If you’re like many consumers, you know the difference between fresh eggs and eggs you buy from the grocery store. What you probably don’t know is those egg layers are excellent garden and yard workers as well! Chickens have a keen eye for insects in the garden on your plants or around the yard. Fire ants, ticks, and produce pests beware! These animals are also great at keeping your soil healthy. Not only are they active workers that constantly churn up the soil, but they provide manure that keeps the soil fortified with the minerals it needs. Chickens are also great at cleaning up the rotten and damaged fruits and vegetables you have laying around. On top of all of that, they are an excellent learning opportunity for kids to be involved with!

Preparing for Backyard Chickens

If you’ve decided to take the plunge and invest in some backyard chickens, there are some things you’ll want to do before you bring your birds home.

Make sure you’re allowed to have them. Many neighborhoods may not permit backyard chickens – you’ll want to check that yours isn’t one of them.

Choose your birds! Determine the number of chickens you’ll want to keep based on the amount of space you have and the number of eggs you’ll be expecting to collect. Typically one laying hen produces two eggs over the course of three days at their peak production. Once you’ve decided the number of chickens you want, determine which breed you’ll want to have. Two breeds that are commonly raised in North Carolina are the Barred Rocks and the Rhode Island Reds. Keep in mind that you do not need to have roosters in order for your hens to lay eggs, purchasing only females will increase your total egg production.

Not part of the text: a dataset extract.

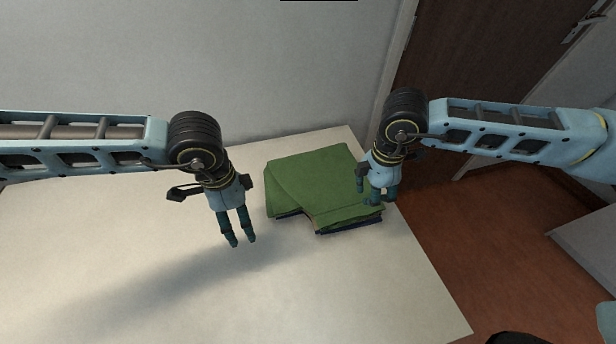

Get your chicken coop. Your chickens will need a place to go to avoid predators, drink, eat, roost, and lay eggs. Build or purchase a chicken coop that provides a dry, closed off shelter with an outdoor area that is fenced off. Be sure to consider weather conditions and take necessary precautions for particularly hot or cold conditions. The enclosed coop should provide 2.5 to 3.5 square feet per bird while the outdoor space should include 4 to 5 square feet per bird. Do not overcrowd your chickens, this can be a big issue in terms of pecking order! You’ll need to make sure there are several nesting boxes in the coop for your birds to lay their eggs; typically about one nesting box per four or five hens. It’s also a good idea to think about making enough room for shoveling manure.

Purchase feeders and waterers. There are a lot of affordable options out there for purchasing feeders and waterers. Make sure that you have enough room in your feeders and waterers for each bird to have ⅓ pound of feed every day and free access to water. Make sure you do your research on the type of feed to provide based on the age and stage of production.

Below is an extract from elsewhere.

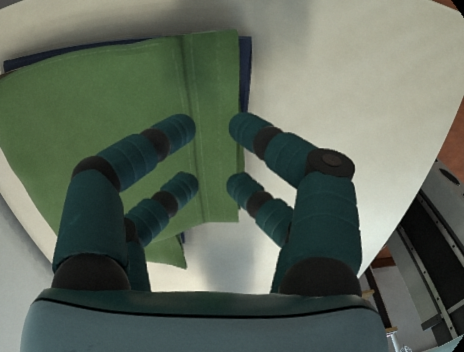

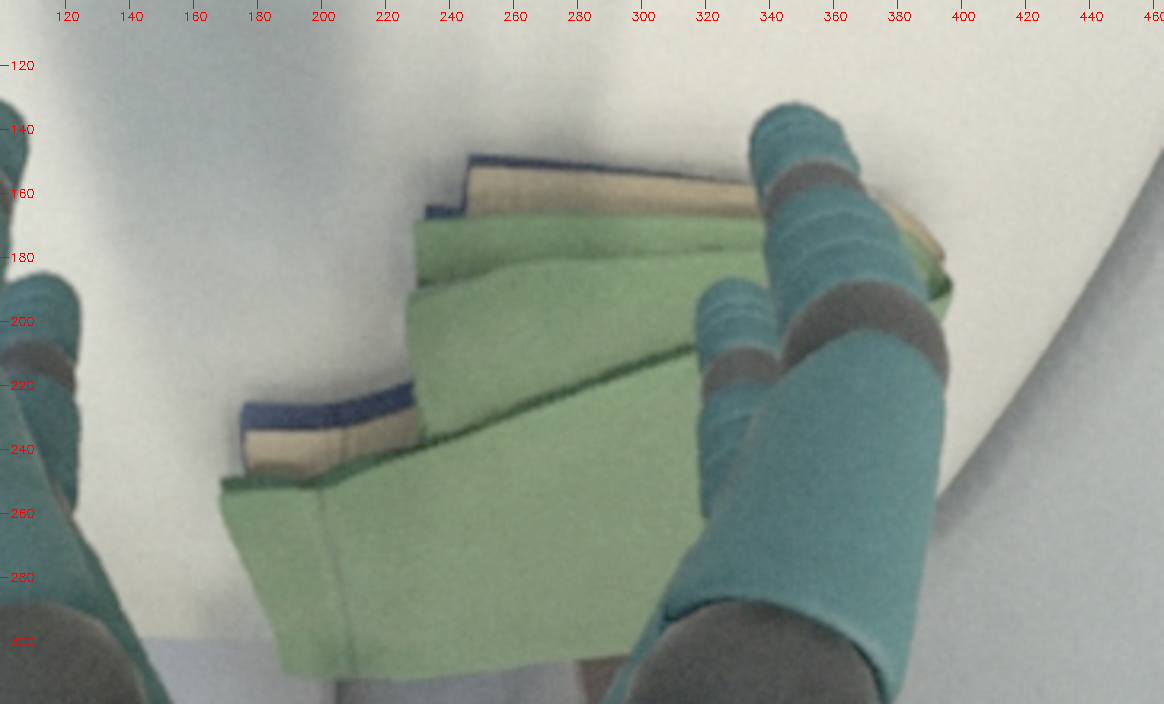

Buy your birds! There are three options for buying chickens. You can buy young females called pullets, ready-to-lay hens, or day-old chicks. Avoid hatching your own eggs for chickens to add to your flock. Keep in mind that chickens begin to lay eggs around 16 to 24 weeks of age. Whatever you do, you’ll need to keep a cycle of birds entering the flock in order to maintain egg production. The egg production of hens is highest in their first year, then it declines each year. If you purchase your own chicks, you’re going to need to provide a separate space from the rest of the older flock. Consider raising them in a separate housing unit. Provide a heat lamp, waterers, feeders, and a layer of shavings to keep them dry.

How to Maintain

Once you’ve brought your chickens home and introduced them to their new living arrangements, you’ll need to make sure you keep them healthy and happy so they’ll keep laying eggs for as long as possible.

Make sure to provide feed, water, and hay on a daily basis. Topping off feeders and waterers is never a bad idea. Access to food and water keeps the chickens laying consistently. Keeping hay in nesting boxes prevents eggs from being broken plus it generally stops the chickens from pooping in the nests, so the eggs stay clean! While making plans for trips out of town, you’ll want to be sure you have a chicken sitter to take care of these responsibilities.

It’s important to keep things clean in a chicken coop. Regularly shoveling manure will keep the chickens cleaner and healthier. Not to mention it will keep you from slipping! Eggs need to be kept clean as well. Once collected, they should be wiped with a dry or warm, damp towel depending on how dirty they are. After cleaning eggs, make sure to put them in the refrigerator right away.

Take care of those chickens and you’ll be making fresh omelettes in no time! For more information, visit the NC State Extension Poultry Page or contact N.C. Cooperative Extension, Davie County Center at (336) 753-6100.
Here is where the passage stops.